Crab Cake Skewers

Posted by Annette Bellisari on

Crab Cake Skewars

Yield 24 Balls


8 ounces cream cheese, room temperature

3/4 cup finely grated Parmesan cheese, divided

1 large egg

1/4 cup sour cream

1 teaspoon finely grated orange peel

1/2 teaspoon finely grated lemon peel

4 teaspoons plus 2 tablespoons chopped fresh chives, divided

1/4 teaspoon coarse kosher salt

Large pinch of cayenne pepper

6 ounces fresh lump crabmeat, picked over, patted dry, coarsely shredded

1 cup panko breadcrumbs

1/4 cup (1/2 stick) unsalted butter, melted, plus more for pans

Fresh chives, cut into pieces

6-inch wooden skewers

1 jar of Bellisari’s Blue Cheese, Honey & Shallot Spread or Bellisari’s Blistered Jalapeno & Fig Spread for dipping.

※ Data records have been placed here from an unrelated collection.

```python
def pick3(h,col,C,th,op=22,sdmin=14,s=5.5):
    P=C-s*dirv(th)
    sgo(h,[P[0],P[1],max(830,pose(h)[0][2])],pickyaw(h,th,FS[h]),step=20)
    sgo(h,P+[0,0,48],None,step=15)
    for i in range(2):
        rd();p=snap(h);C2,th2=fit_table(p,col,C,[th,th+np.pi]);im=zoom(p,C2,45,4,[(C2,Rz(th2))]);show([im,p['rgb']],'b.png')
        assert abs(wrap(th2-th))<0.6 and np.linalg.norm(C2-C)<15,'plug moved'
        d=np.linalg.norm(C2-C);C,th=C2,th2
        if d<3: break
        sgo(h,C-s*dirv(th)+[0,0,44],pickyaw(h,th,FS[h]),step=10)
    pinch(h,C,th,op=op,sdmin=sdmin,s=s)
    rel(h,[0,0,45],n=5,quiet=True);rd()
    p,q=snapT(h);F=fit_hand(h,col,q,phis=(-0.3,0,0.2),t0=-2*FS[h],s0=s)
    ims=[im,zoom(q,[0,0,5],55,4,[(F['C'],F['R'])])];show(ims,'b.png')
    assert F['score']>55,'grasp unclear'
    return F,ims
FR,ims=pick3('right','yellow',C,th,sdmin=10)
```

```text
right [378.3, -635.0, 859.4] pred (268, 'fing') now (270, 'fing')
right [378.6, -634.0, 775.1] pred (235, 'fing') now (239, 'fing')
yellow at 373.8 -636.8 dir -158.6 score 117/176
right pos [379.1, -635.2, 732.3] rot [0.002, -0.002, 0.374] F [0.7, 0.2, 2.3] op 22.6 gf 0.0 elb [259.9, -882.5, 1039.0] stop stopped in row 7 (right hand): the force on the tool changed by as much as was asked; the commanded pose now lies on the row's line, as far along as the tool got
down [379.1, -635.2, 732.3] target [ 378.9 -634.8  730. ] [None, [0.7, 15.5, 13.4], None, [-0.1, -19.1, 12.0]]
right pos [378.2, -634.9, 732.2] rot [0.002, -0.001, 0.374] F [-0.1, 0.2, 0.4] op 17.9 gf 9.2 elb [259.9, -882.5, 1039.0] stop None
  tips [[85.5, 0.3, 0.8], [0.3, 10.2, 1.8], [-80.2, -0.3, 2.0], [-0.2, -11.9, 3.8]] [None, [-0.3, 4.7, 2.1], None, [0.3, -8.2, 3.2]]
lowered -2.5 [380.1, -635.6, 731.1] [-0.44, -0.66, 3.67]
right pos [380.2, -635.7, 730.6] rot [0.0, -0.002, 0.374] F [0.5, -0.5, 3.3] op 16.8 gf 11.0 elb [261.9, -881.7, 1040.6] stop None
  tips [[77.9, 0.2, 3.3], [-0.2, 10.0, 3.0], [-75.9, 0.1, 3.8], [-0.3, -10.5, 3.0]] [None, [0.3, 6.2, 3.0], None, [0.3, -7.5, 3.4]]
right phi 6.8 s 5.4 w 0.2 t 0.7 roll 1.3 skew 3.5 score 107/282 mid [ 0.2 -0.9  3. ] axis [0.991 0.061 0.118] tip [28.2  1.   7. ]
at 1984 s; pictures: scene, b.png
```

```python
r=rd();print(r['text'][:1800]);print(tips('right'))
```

Using electric mixer, beat cream cheese in medium bowl until smooth. Add 1/4 cup Parmesan and egg; beat to blend. Beat in sour cream, citrus peels, 4 teaspoons chopped chives, coarse salt, and cayenne pepper. Fold in crabmeat. DO AHEAD: Can be made 1 day ahead-this will keep balls more firm. Cover and chill.

Preheat oven to 350°F. Toss panko, 1/2 cup Parmesan, and 2 tablespoons chopped chives in small bowl. Drizzle 1/4 cup melted butter over, tossing with fork until evenly moistened. Roll 1 generous tablespoon crab mixture into the bread mixture Sprinkle rounded teaspoon of panko mixture over each (some may be left over). Gently slide on each skewer. (3-4 each skewer)

Arrange on baking sheet; let stand at room temperature. Bake at 350 for 6 to 8 minutes.